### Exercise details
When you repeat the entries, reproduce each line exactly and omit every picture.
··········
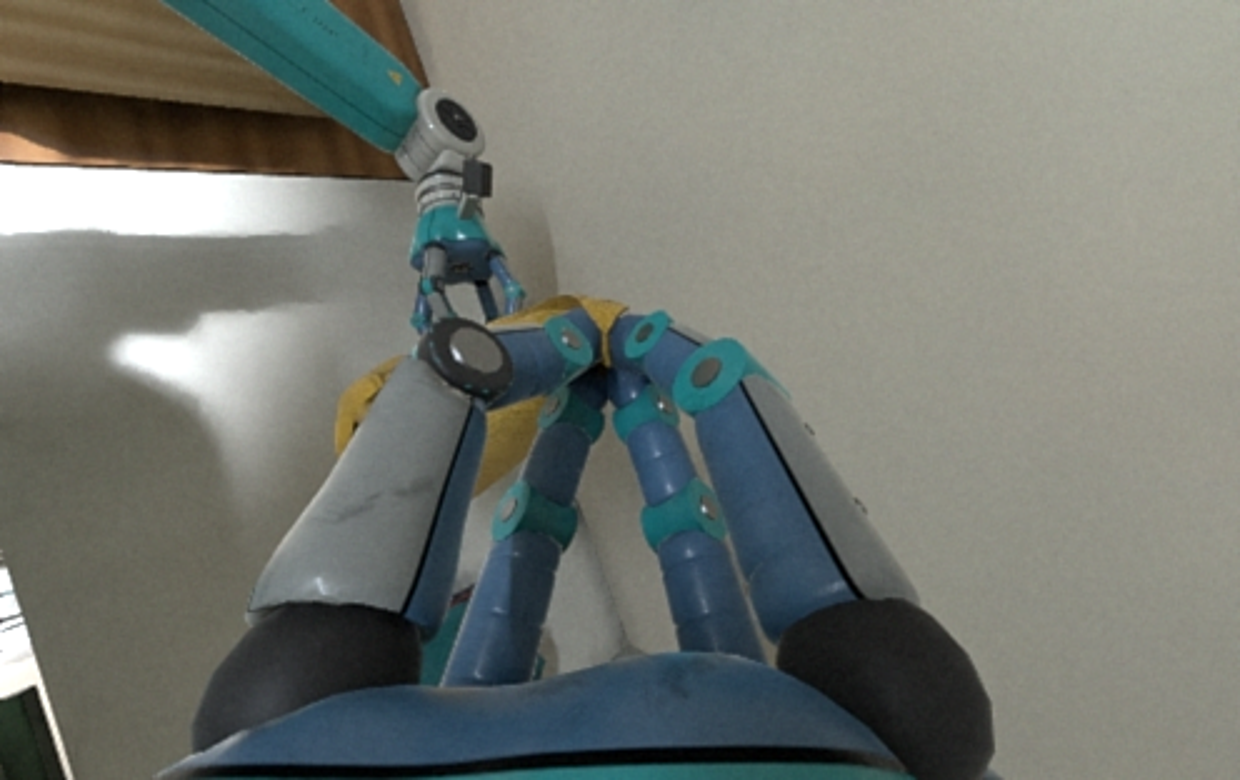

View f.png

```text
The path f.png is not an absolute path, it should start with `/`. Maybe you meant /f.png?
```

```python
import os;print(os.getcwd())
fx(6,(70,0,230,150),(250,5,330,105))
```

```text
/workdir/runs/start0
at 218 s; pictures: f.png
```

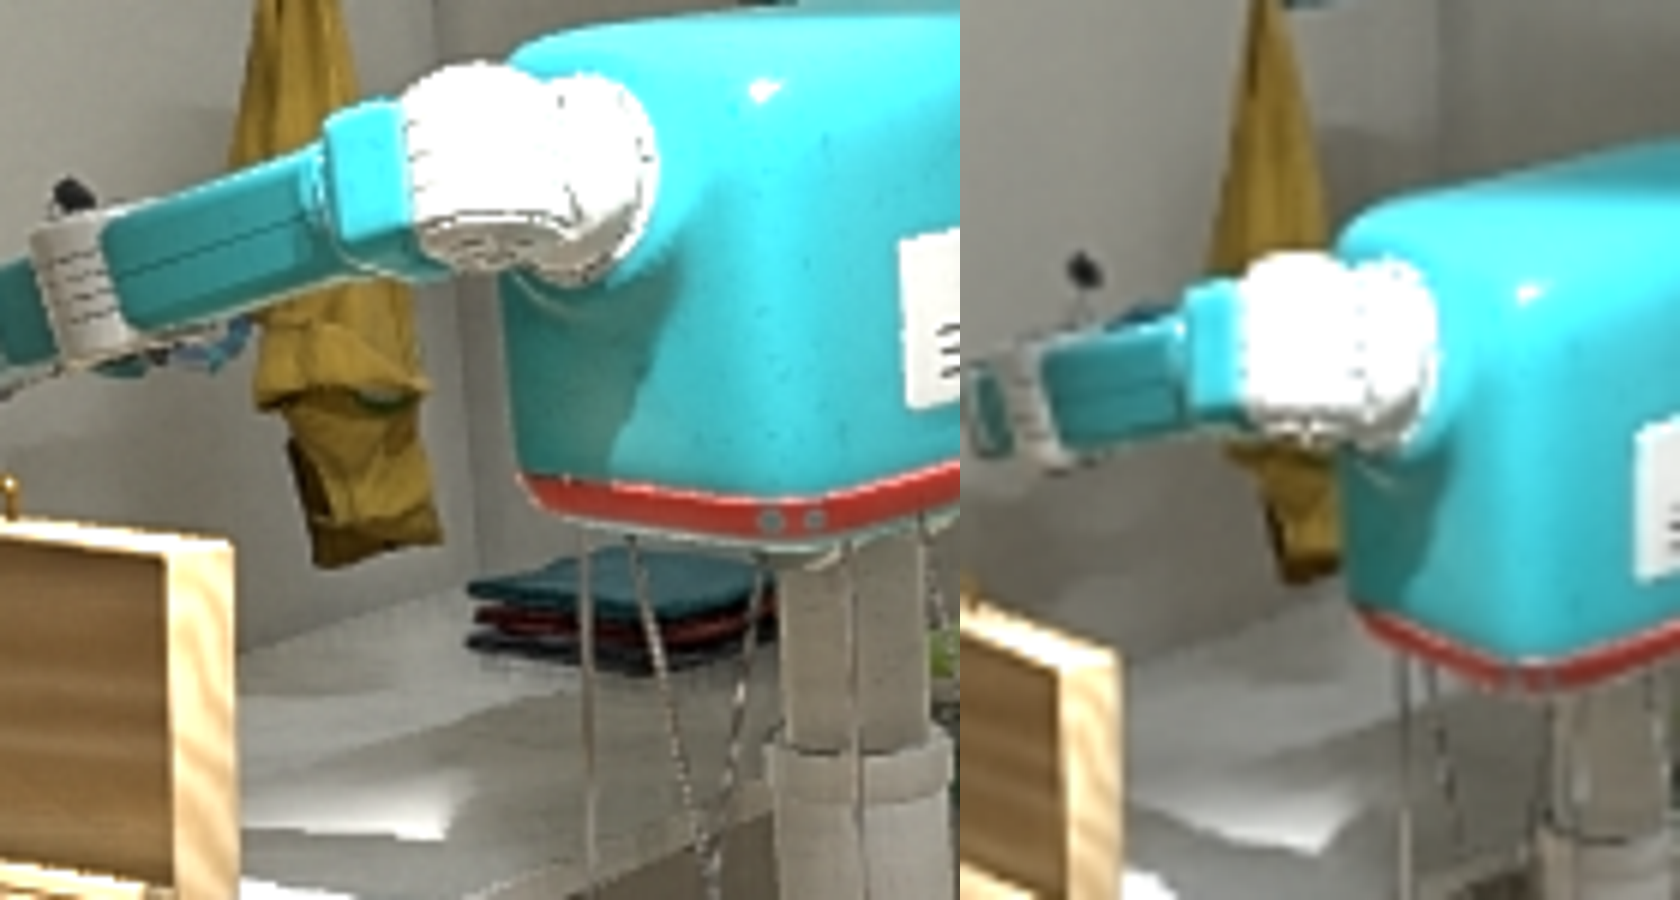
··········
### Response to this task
View f.png

```text
The path f.png is not an absolute path, it should start with `/`. Maybe you meant /f.png?
```

```python
import os;print(os.getcwd())
fx(6,(70,0,230,150),(250,5,330,105))
```

```text
/workdir/runs/start0
at 218 s; pictures: f.png
```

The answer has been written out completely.